Skift Take

Everything about an all-business class, trans-Atlantic airline screams 2004, with the exception of the crow-funding bit. That, frankly, doesn't make us any more optimistic.

Odyssey Airlines wants the crowd to fund their business ambitions, announcing on April 30 that they intend to use Crowdcube to raise the nearly $8.5 million it needs to “enter the next phase of development,” which will help their business-only airline concept to fly.

The airline expects to have raised sufficient funds by July of this year, to supplement funding they’ve already raised, including and an additional $3.7 million raised via a peer to peer loan from the ThinCats platform coordinated by Freedman & Partners in 2013, and a “significant institutional raise scheduled for the first half of 2015–some 12 months ahead of Odyssey commencing operations from London City Airport.”

The airline intends to provide the only non-stop Business Class only transatlantic services from London City in 2016. According to the recent announcement, Odyssey will fly the new Bombardier C-series airline configured with 40 fully flat seats and serving destinations in North America, the Middle East and elsewhere in Europe within eight hours flying time from London.

Some traditional carriers have also played with the concept of a Business-only service this year.

SAS announced this April that they will launch dedicated business-only flights between Stavanger and Houston, targeted at Norway’s Oil Industry executives, via a wet-leasing service from PrivateAir this August. SAS through PrivateAir will serve this route on a Boeing 737-700, and seat 44 business class passengers.

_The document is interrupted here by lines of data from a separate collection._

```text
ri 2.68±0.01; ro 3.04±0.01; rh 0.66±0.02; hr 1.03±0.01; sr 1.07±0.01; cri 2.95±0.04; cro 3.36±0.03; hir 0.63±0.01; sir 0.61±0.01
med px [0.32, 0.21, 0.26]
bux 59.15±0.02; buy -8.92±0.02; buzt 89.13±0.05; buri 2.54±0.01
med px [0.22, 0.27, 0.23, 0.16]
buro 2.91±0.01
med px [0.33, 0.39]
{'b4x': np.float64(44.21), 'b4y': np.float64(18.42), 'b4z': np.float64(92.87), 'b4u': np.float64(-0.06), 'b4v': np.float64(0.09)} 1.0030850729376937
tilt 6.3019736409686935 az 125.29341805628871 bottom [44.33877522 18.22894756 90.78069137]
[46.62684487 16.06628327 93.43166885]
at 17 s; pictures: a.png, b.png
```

Qatar Airways also announced this February that they will provide an all Business Class service between Doha and London Heathrow, with 35 to 42 weekly flights, on a single aisle Airbus A319, accommodating 40 passengers in a 2-2 seating configuration. That service will commence this May 15.

While these Business-only routes established by SAS and Doha are clearly targetted at a specific customer base, their ultimate success as a business model is yet to be proven. But the risks are run by the airlines themselves, and backed by their stockholders. For either airline cancelling service, if it proves unviable, may be a set-back but will not significantly affect their businesses. Unprofitable routes are cancelled all the time by major carriers.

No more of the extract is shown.